Meanwhile, at the other end of the animal, digested vegetable matter becomes nutrient-dense fertilizer and simultaneously disperses seeds—without the need for fuel-guzzling machinery. Long before today’s crude chemical fertilizers, manure from wildlife grazers supplied nitrogen, phosphorus, and minerals in a highly bioavailable, slow-releasing form. Spread throughout a pasture, it prevents leaching and reduces surface water contamination.
And as the grazers also trample unutilized, higher-carbon grasses and reeds into the ground, manure deposits increase the humus content of the soil, thereby building its structure and depth. Migratory wildlife and even the domestic simulations of frequent cattle/pasture rotation effectively sequester otherwise lost carbon back into the soil. That is part of why the soils of virgin prairies measured in yards deep, compared to today’s inches. According to historian Stephen Ambrose, Meriwether Lewis dug in American grassland soils to a remarkable 17 feet.
Around every turn are complex interplays and ripple effects of grazer and grassland for rebuilding soils. Grazers function like four-footed “mowers” that, with proper population balance, optimize grass health. They trample the old, underused vegetation and drop manure “fertilizer” for carbon-sequestration and enhanced soil structure. They utilize “solar-powered” (grass photosynthesis) vegetation to manufacture foodstuffs (meat) for carnivores and omnivores. Virgin soils under ancient grasslands demonstrate depth and quality that has tantalized farmers for centuries.
However, grasslands such as early frontier explorers encountered are fast being depleted. Excessive industrial soil cultivation results in tens of thousands of tons of topsoil lost as airborne dust every year. Landslides, “dustbowl”-level storms, soil depletion, and associated food shortages loom large on the horizon.
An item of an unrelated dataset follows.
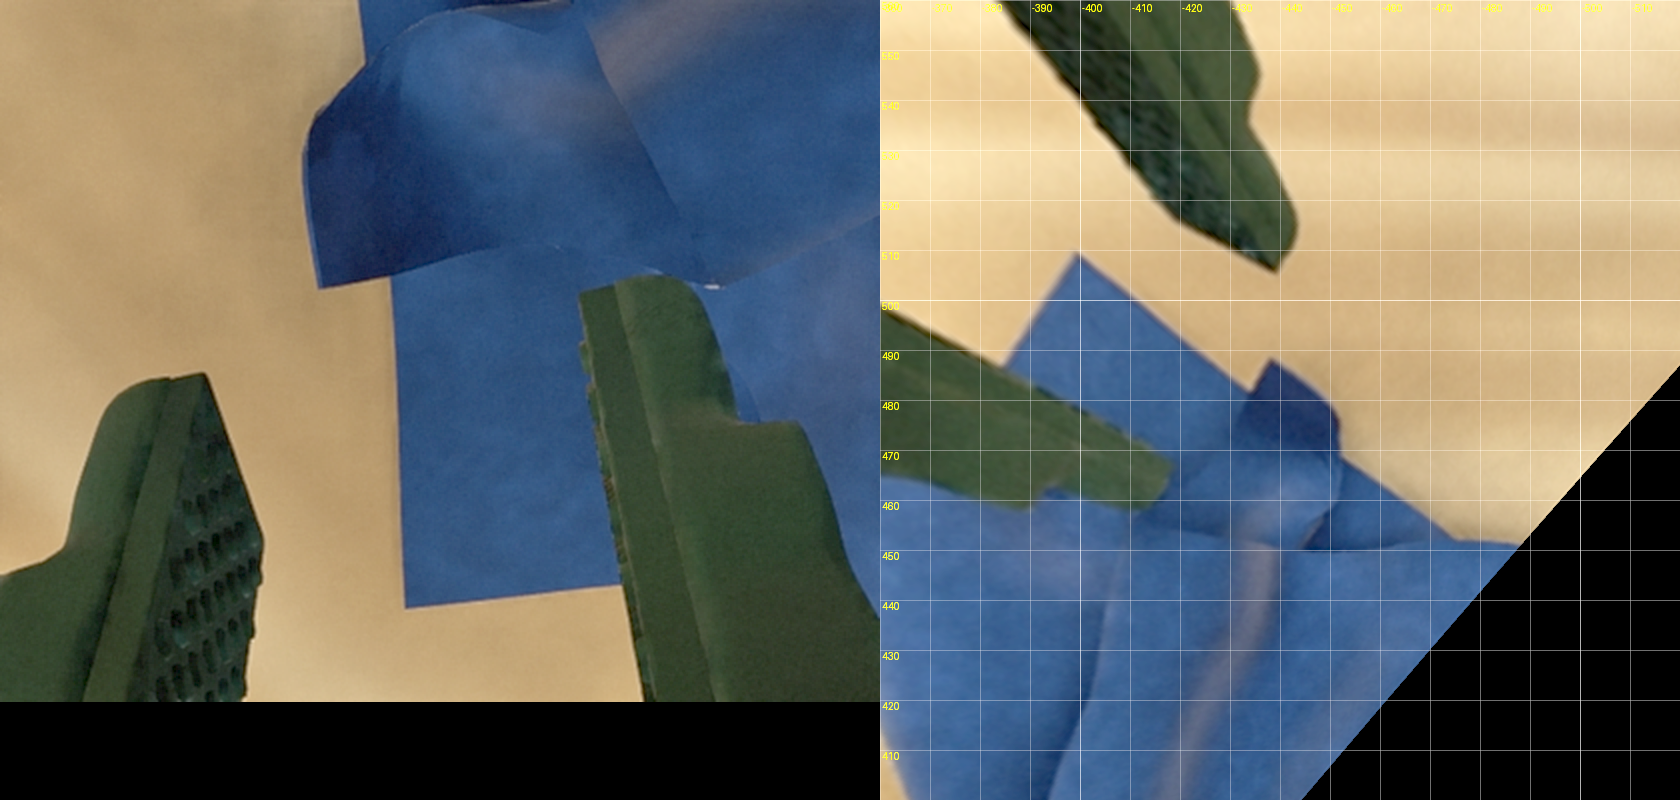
But a time is coming when the finishing touches will be put on a truly renovated planet with healed lands. The prophet Isaiah foretold that “the parched ground shall become a pool, and the thirsty land springs of water; in the habitation of jackals, where each lay, there shall be grass with reeds and rushes” (Isaiah 35:7). Dewdrops will sparkle on tall grasses buffeted in the breezes. Morning summer sun will again warm the backs of grazers on wide horizons of the grasslands Lewis admired.
Today, we can see that time only “through a glass, darkly” (1 Corinthians 13:12, King James Version). But we can be assured that grazers and grasslands will function together as part of soil-building, carbon-sequestering mechanisms in that future millennial period. The Creator God crafted not just the grasslands, but all of the earth’s ecosystems in fantastic balance and synergy for the well-being and enjoyment of humankind.
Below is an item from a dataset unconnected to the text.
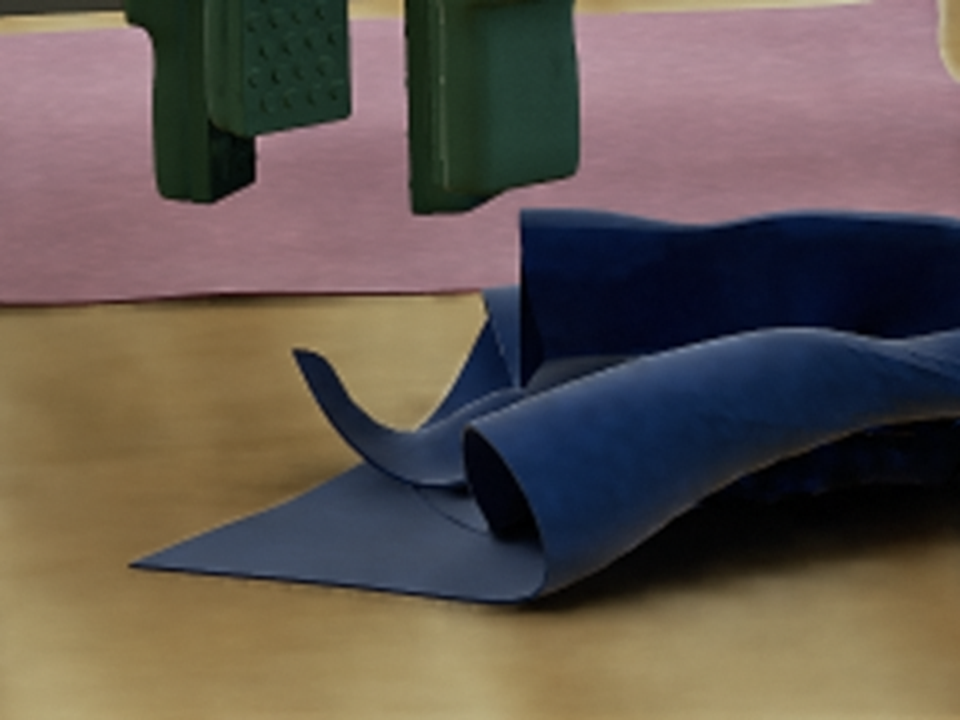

If we can have satisfaction, awe, and appreciation for God’s creation now, how much more is there yet to be discovered and savored in the future 1,000 years of perfect peace? Is it possible for us to experience in our lives now a foretaste of freedom from evil? Learn more about the millennial period of peace and how to let Jesus Christ be your King now in our booklet The World Ahead: What Will It Be Like?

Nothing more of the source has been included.